Feiticeira, filha do rei da Cólquida, Medéia conheceu Jasão quando ele chegou ao reino de seu pai para solicitar o Novelo de Ouro. Influenciada pelos poderes de Afrodite, se apaixona pelo herói e decide ajudá-lo em sua empreitada.

O rei não permitiria que Jasão levasse consigo o Novelo de Ouro, mas mente dizendo que Jasão poderia levá-lo caso cumprisse uma série de trabalhos, dentre eles emparelhar touros cuspidores de fogo e lutar contra guerreiros mágicos. Medéia oferece sua ajuda pedindo em troca o amor de Jasão que, com a ajuda da feiticeira, consegue realizar os feitos e depois, com ajuda dela novamente, consegue escapar com a lã e fugir da cidade com a princesa.

Vão a Corinto e lá se casam tendo vários filhos. É aí começa a tragédia.

Creonte, rei de Corinto, oferece a Jasão a mão de sua filha Glauce em casamento. Ambicioso, Jasão abandona Medéia e prepara-se para casar com a jovem princesa. Medéia vinga-se do marido envenenando a futura esposa de Jasão e matando os próprios filhos, depois fugindo da cidade e não sendo punida pelos seus atos.

Muita gente deve estar se perguntando, o que uma tragédia como essa tem a ver comigo? É uma analogia, estúpido!

Quantos relacionamentos terminam e a busca por um culpado se transforma na tarefa essencial? Quem foi o responsável pelo fim dos contos de fada, pela destruição de toda a esperança de que dias melhores, satisfatórios e eternos viriam? O amor morre e seu corpo estirado no chão pouca importância faz, devemos linchar o seu assassino, colocar a culpa em alguém.

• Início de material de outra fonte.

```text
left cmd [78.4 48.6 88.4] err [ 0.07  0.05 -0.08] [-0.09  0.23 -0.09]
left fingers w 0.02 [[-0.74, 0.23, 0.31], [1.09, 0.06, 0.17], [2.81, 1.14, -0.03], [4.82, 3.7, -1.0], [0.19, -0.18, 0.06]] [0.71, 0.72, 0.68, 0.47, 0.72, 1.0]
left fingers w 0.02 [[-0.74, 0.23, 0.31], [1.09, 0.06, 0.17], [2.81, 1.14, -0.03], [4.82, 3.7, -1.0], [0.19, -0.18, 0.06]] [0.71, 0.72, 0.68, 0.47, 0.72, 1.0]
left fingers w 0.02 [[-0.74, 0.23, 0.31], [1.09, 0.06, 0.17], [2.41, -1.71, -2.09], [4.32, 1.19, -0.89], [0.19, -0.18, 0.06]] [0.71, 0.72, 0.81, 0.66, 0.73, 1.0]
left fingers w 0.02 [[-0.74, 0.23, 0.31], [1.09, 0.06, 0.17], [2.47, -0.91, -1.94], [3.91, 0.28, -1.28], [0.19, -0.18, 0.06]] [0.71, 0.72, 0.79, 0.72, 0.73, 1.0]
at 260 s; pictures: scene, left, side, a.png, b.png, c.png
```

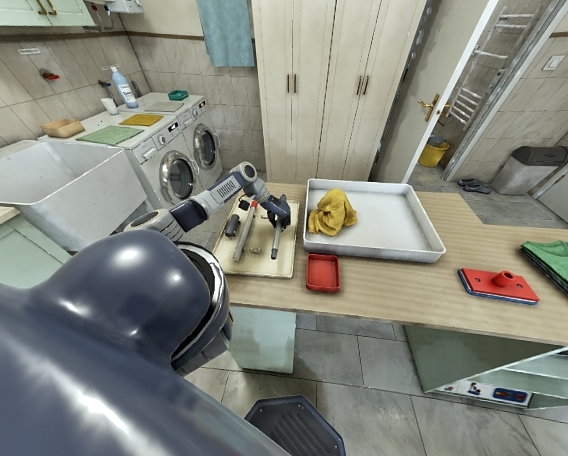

A analogia é uma atividade importantíssima quando o assunto é a psique humana. A percepção de que o nosso sofrimento [ou mesmo felicidade] nada tem de inédito e que é tudo humano, demasiado humano.

Nos relacionamentos amorosos, assim como em todos os relacionamentos, alguém denuncia, antes de todos os outros, algo de errado na ordem das coisas. A corda sempre arrebenta no lado mais fraco, na mão de quem, com menor poder, tem de se ver no fundo do poço sem quaisquer subterfúgios. É assim que acontece com as crianças que inundam os consultórios de psicologia, somatizando os pecados dos pais… o adoecimento dos idosos, o aumento do contingente de moradores de rua… sobras do capitalismo.

Medéia, nada mais é que a denúncia do uso e do descarte… Feiticeira, oriunda de uma região considerada bárbara que depois de fugir com seu amado, perde os poderes sobre o seu antigo reino e não tem o mesmo prestígio que teve ao ajudá-lo em sua empreitada passada. Mas pensamos conosco, depois de tudo feito, Medéia é a única culpada. Louca, cruel e assassina. Afinal, que direito ela tem de arranhar o meu carro, só por que eu a traí no dia do seu aniversário com uma das amigas dela?

Revisemos nossos julgamentos e assumamos a parte que nos cabe nesse malfadado latifúndio.


Marcelo Marchiori

Psicólogo clínico, especialista em imaginação ativa e interpretação de sonhos. Realiza atendimentos individuais e coletivos, além de ser articulista do blog de sua clínica terapêutica, Descobrindo Sonhos..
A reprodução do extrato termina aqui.